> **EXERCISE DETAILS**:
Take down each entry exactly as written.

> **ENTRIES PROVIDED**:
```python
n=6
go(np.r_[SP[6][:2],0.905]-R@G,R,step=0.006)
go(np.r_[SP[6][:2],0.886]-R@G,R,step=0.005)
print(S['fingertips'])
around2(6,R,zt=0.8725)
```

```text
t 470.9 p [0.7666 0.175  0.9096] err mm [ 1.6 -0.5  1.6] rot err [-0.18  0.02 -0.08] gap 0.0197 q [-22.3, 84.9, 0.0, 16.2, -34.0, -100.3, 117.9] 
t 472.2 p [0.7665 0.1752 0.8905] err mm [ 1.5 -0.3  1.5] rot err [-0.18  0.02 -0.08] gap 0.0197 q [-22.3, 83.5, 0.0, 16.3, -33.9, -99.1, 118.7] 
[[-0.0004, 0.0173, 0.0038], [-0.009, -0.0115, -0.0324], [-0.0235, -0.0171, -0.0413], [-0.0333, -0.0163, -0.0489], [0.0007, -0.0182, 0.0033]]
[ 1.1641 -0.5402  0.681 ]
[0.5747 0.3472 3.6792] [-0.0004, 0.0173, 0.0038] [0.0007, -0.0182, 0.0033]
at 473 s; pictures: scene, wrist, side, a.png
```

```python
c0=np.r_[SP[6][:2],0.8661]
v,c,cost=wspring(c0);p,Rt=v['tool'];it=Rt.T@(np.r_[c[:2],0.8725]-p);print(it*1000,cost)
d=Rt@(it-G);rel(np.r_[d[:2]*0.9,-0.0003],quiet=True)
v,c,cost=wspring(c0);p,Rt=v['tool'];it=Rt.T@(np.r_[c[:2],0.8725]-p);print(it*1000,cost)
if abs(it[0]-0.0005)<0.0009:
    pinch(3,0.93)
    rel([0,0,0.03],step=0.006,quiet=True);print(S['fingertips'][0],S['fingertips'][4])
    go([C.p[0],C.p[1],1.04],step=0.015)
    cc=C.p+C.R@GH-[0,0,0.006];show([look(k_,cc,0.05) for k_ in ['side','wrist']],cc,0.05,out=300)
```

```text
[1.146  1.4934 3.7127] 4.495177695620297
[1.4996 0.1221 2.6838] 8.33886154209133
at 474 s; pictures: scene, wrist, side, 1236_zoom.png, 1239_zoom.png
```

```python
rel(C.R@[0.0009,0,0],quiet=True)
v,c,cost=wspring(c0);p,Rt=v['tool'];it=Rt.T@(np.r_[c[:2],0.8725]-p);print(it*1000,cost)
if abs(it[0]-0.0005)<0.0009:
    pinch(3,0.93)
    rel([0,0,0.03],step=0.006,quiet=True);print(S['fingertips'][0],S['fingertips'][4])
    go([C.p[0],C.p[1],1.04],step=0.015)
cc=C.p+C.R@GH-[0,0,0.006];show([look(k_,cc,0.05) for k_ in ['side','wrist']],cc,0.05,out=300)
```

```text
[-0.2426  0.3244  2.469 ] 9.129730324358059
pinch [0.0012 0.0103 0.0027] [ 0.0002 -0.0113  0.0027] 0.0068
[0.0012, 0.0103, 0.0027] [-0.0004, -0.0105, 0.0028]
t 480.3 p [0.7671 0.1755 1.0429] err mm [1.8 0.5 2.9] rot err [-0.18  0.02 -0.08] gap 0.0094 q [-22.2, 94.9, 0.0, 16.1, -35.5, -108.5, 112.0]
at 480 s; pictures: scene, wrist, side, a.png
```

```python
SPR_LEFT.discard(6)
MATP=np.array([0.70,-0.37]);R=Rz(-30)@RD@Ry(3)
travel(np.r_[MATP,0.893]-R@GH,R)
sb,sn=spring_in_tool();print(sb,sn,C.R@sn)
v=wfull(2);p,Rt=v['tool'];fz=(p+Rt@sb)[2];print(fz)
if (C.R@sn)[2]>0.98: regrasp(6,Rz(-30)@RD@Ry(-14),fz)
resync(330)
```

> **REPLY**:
```python
n=6
go(np.r_[SP[6][:2],0.905]-R@G,R,step=0.006)
go(np.r_[SP[6][:2],0.886]-R@G,R,step=0.005)
print(S['fingertips'])
around2(6,R,zt=0.8725)
```

```text
t 470.9 p [0.7666 0.175  0.9096] err mm [ 1.6 -0.5  1.6] rot err [-0.18  0.02 -0.08] gap 0.0197 q [-22.3, 84.9, 0.0, 16.2, -34.0, -100.3, 117.9] 
t 472.2 p [0.7665 0.1752 0.8905] err mm [ 1.5 -0.3  1.5] rot err [-0.18  0.02 -0.08] gap 0.0197 q [-22.3, 83.5, 0.0, 16.3, -33.9, -99.1, 118.7] 
[[-0.0004, 0.0173, 0.0038], [-0.009, -0.0115, -0.0324], [-0.0235, -0.0171, -0.0413], [-0.0333, -0.0163, -0.0489], [0.0007, -0.0182, 0.0033]]
[ 1.1641 -0.5402  0.681 ]
[0.5747 0.3472 3.6792] [-0.0004, 0.0173, 0.0038] [0.0007, -0.0182, 0.0033]
at 473 s; pictures: scene, wrist, side, a.png
```

```python
c0=np.r_[SP[6][:2],0.8661]
v,c,cost=wspring(c0);p,Rt=v['tool'];it=Rt.T@(np.r_[c[:2],0.8725]-p);print(it*1000,cost)
d=Rt@(it-G);rel(np.r_[d[:2]*0.9,-0.0003],quiet=True)
v,c,cost=wspring(c0);p,Rt=v['tool'];it=Rt.T@(np.r_[c[:2],0.8725]-p);print(it*1000,cost)
if abs(it[0]-0.0005)<0.0009:
    pinch(3,0.93)
    rel([0,0,0.03],step=0.006,quiet=True);print(S['fingertips'][0],S['fingertips'][4])
    go([C.p[0],C.p[1],1.04],step=0.015)
    cc=C.p+C.R@GH-[0,0,0.006];show([look(k_,cc,0.05) for k_ in ['side','wrist']],cc,0.05,out=300)
```

```text
[1.146  1.4934 3.7127] 4.495177695620297
[1.4996 0.1221 2.6838] 8.33886154209133
at 474 s; pictures: scene, wrist, side, 1236_zoom.png, 1239_zoom.png
```

```python
rel(C.R@[0.0009,0,0],quiet=True)
v,c,cost=wspring(c0);p,Rt=v['tool'];it=Rt.T@(np.r_[c[:2],0.8725]-p);print(it*1000,cost)
if abs(it[0]-0.0005)<0.0009:
    pinch(3,0.93)
    rel([0,0,0.03],step=0.006,quiet=True);print(S['fingertips'][0],S['fingertips'][4])
    go([C.p[0],C.p[1],1.04],step=0.015)
cc=C.p+C.R@GH-[0,0,0.006];show([look(k_,cc,0.05) for k_ in ['side','wrist']],cc,0.05,out=300)
```

```text
[-0.2426  0.3244  2.469 ] 9.129730324358059
pinch [0.0012 0.0103 0.0027] [ 0.0002 -0.0113  0.0027] 0.0068
[0.0012, 0.0103, 0.0027] [-0.0004, -0.0105, 0.0028]
t 480.3 p [0.7671 0.1755 1.0429] err mm [1.8 0.5 2.9] rot err [-0.18  0.02 -0.08] gap 0.0094 q [-22.2, 94.9, 0.0, 16.1, -35.5, -108.5, 112.0]
at 480 s; pictures: scene, wrist, side, a.png
```

```python
SPR_LEFT.discard(6)
MATP=np.array([0.70,-0.37]);R=Rz(-30)@RD@Ry(3)
travel(np.r_[MATP,0.893]-R@GH,R)
sb,sn=spring_in_tool();print(sb,sn,C.R@sn)
v=wfull(2);p,Rt=v['tool'];fz=(p+Rt@sb)[2];print(fz)
if (C.R@sn)[2]>0.98: regrasp(6,Rz(-30)@RD@Ry(-14),fz)
resync(330)
```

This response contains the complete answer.